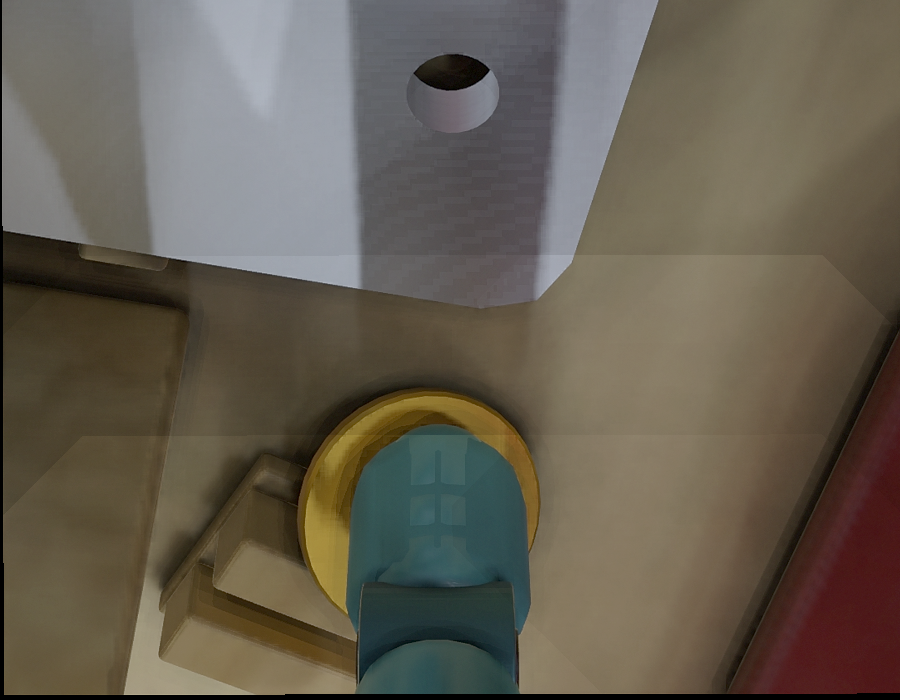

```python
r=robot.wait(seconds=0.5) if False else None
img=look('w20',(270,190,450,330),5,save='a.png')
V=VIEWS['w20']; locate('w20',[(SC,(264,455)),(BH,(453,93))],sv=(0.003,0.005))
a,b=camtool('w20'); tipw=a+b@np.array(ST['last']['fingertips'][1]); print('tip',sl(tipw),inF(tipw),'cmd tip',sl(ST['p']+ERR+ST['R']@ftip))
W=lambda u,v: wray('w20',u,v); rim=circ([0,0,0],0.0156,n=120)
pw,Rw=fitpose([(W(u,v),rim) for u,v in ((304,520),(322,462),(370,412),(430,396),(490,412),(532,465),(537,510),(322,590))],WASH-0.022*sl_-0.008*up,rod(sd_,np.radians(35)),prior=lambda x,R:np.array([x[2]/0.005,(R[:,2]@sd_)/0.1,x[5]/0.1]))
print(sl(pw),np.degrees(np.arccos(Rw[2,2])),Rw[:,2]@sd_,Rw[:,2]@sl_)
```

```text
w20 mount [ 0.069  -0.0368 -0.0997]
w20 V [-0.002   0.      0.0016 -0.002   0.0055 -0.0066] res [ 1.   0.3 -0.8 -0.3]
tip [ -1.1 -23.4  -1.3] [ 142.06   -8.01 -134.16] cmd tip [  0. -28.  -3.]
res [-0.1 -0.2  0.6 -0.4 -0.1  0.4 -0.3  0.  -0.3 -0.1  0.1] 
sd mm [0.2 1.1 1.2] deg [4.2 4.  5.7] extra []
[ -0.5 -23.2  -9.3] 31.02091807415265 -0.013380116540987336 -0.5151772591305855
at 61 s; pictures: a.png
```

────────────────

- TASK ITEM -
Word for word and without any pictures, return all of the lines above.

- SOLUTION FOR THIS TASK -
```python
r=robot.wait(seconds=0.5) if False else None
img=look('w20',(270,190,450,330),5,save='a.png')
V=VIEWS['w20']; locate('w20',[(SC,(264,455)),(BH,(453,93))],sv=(0.003,0.005))
a,b=camtool('w20'); tipw=a+b@np.array(ST['last']['fingertips'][1]); print('tip',sl(tipw),inF(tipw),'cmd tip',sl(ST['p']+ERR+ST['R']@ftip))
W=lambda u,v: wray('w20',u,v); rim=circ([0,0,0],0.0156,n=120)
pw,Rw=fitpose([(W(u,v),rim) for u,v in ((304,520),(322,462),(370,412),(430,396),(490,412),(532,465),(537,510),(322,590))],WASH-0.022*sl_-0.008*up,rod(sd_,np.radians(35)),prior=lambda x,R:np.array([x[2]/0.005,(R[:,2]@sd_)/0.1,x[5]/0.1]))
print(sl(pw),np.degrees(np.arccos(Rw[2,2])),Rw[:,2]@sd_,Rw[:,2]@sl_)
```

```text
w20 mount [ 0.069  -0.0368 -0.0997]
w20 V [-0.002   0.      0.0016 -0.002   0.0055 -0.0066] res [ 1.   0.3 -0.8 -0.3]
tip [ -1.1 -23.4  -1.3] [ 142.06   -8.01 -134.16] cmd tip [  0. -28.  -3.]
res [-0.1 -0.2  0.6 -0.4 -0.1  0.4 -0.3  0.  -0.3 -0.1  0.1] 
sd mm [0.2 1.1 1.2] deg [4.2 4.  5.7] extra []
[ -0.5 -23.2  -9.3] 31.02091807415265 -0.013380116540987336 -0.5151772591305855
at 61 s; pictures: a.png
```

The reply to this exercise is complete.